In another image shared by the design firm, they tagged the stylist again — this time as a cutting board laden with, you guessed it, sliced limes set upon Johnson's kitchen table. Why tag ten Have as the limes? It's almost as if the designers wanted to make it quite clear that they were not the ones responsible for endangering Johnson — or at least making her itchy. And there was something to be worried about. It was a lot of limes. From what I can tell based on Instagram images and paused frames of the Open Door video, there were at least 16 limes around that room and even more additional citrus fruit exhibited around her home. As Johnson told Fallon, "It was hard to just ignore them."
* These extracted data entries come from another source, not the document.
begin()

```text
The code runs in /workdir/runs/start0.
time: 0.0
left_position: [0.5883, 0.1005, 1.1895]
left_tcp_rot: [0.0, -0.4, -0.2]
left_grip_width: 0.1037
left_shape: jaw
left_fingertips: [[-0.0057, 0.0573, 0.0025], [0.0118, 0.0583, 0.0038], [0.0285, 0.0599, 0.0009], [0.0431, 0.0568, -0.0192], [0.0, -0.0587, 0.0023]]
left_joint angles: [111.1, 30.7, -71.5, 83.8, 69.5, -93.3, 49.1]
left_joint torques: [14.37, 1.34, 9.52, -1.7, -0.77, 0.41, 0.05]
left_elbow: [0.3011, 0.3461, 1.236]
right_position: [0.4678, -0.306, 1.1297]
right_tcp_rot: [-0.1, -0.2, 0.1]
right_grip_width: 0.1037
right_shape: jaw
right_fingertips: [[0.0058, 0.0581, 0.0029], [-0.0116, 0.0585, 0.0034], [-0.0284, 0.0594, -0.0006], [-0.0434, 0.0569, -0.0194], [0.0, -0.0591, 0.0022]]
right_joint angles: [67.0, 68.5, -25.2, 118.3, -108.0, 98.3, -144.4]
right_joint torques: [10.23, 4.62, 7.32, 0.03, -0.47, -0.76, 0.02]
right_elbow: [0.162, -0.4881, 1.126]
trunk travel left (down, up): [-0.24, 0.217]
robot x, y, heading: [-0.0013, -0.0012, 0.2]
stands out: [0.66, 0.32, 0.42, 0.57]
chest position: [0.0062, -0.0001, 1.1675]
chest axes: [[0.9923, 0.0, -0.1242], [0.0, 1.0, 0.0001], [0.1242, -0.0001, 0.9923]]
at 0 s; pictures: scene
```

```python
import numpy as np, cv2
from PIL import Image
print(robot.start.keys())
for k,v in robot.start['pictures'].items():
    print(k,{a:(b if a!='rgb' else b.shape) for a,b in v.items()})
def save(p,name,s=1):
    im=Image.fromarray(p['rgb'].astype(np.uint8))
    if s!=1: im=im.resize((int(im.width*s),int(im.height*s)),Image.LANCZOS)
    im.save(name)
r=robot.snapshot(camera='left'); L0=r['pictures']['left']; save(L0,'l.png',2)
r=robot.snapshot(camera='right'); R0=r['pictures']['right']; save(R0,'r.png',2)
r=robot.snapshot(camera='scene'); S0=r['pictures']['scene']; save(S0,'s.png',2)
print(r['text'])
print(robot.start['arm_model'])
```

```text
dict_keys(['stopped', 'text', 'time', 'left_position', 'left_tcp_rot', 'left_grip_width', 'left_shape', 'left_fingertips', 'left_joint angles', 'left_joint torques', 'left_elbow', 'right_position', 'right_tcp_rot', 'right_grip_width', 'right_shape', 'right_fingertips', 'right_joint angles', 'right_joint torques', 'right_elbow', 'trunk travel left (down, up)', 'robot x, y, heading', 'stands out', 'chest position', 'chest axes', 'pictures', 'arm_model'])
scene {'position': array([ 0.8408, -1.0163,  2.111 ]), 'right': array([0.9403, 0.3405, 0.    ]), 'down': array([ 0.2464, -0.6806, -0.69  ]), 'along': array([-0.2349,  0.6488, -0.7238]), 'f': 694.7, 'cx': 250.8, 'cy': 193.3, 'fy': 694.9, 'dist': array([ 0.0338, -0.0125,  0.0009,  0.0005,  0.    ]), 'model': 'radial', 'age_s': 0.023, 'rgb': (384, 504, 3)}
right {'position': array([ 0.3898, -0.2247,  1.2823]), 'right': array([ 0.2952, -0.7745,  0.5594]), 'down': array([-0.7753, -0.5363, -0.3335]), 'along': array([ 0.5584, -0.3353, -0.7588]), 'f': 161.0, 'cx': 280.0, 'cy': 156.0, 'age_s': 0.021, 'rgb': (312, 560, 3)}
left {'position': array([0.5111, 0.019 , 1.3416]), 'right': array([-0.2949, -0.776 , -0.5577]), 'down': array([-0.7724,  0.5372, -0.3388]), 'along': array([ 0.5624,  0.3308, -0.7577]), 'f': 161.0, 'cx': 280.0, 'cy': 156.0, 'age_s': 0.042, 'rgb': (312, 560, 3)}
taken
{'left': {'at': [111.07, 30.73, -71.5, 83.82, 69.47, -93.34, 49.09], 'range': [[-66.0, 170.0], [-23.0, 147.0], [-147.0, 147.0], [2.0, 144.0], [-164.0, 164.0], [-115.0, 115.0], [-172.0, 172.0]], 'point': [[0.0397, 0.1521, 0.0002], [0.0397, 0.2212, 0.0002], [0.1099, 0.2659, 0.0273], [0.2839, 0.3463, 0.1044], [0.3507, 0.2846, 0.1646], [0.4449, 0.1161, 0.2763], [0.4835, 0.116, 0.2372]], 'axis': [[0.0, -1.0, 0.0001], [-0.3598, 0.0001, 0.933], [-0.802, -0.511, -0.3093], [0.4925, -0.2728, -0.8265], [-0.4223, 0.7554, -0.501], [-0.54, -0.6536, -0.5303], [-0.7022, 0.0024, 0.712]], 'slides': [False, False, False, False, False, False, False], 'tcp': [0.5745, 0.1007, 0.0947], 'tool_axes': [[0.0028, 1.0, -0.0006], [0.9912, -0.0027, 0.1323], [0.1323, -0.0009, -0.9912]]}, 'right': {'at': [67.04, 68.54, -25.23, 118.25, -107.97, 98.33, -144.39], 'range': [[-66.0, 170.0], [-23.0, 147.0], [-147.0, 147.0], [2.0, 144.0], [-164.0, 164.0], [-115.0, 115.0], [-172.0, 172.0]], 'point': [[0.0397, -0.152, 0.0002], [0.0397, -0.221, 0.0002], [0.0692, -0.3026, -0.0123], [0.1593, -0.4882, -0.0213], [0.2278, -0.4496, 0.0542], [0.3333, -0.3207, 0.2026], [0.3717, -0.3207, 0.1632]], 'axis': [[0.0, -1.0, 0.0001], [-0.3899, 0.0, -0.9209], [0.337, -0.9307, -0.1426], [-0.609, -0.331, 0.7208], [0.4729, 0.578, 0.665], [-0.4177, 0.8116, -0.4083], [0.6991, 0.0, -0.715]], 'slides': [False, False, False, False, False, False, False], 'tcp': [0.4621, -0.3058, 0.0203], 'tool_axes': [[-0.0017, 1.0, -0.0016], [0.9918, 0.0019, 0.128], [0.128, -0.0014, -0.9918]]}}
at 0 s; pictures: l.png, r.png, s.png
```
Perhaps some people are disappointed that Johnson's lime lies were revealed, but I think her decision to come clean that her wild proclamation of "I love limes" was not, in fact, legitimate is really the best end to this saga. The sketchy details around why she doesn't even eat limes make the resolution all the better. All of this is exactly why the internet can't get enough of Dakota Johnson, especially during these times. She is chaotic good in its most pure form. As we deal with so much evil, disturbing, and discouraging chaos day after day, it is utterly refreshing to be hit with some fun and inconsequential drama. And it's not the first time she's provided us with just that. Never forget that, at her best, Dakota Johnson even exposed Ellen DeGeneres as someone who lies about birthday party invitations. So if this is Johnson at her worst, she's what? Lying to YouTube audiences about liking limes, simply because she was bombarded with bowls and bowls of them, and didn't want to be rude? I'll take it.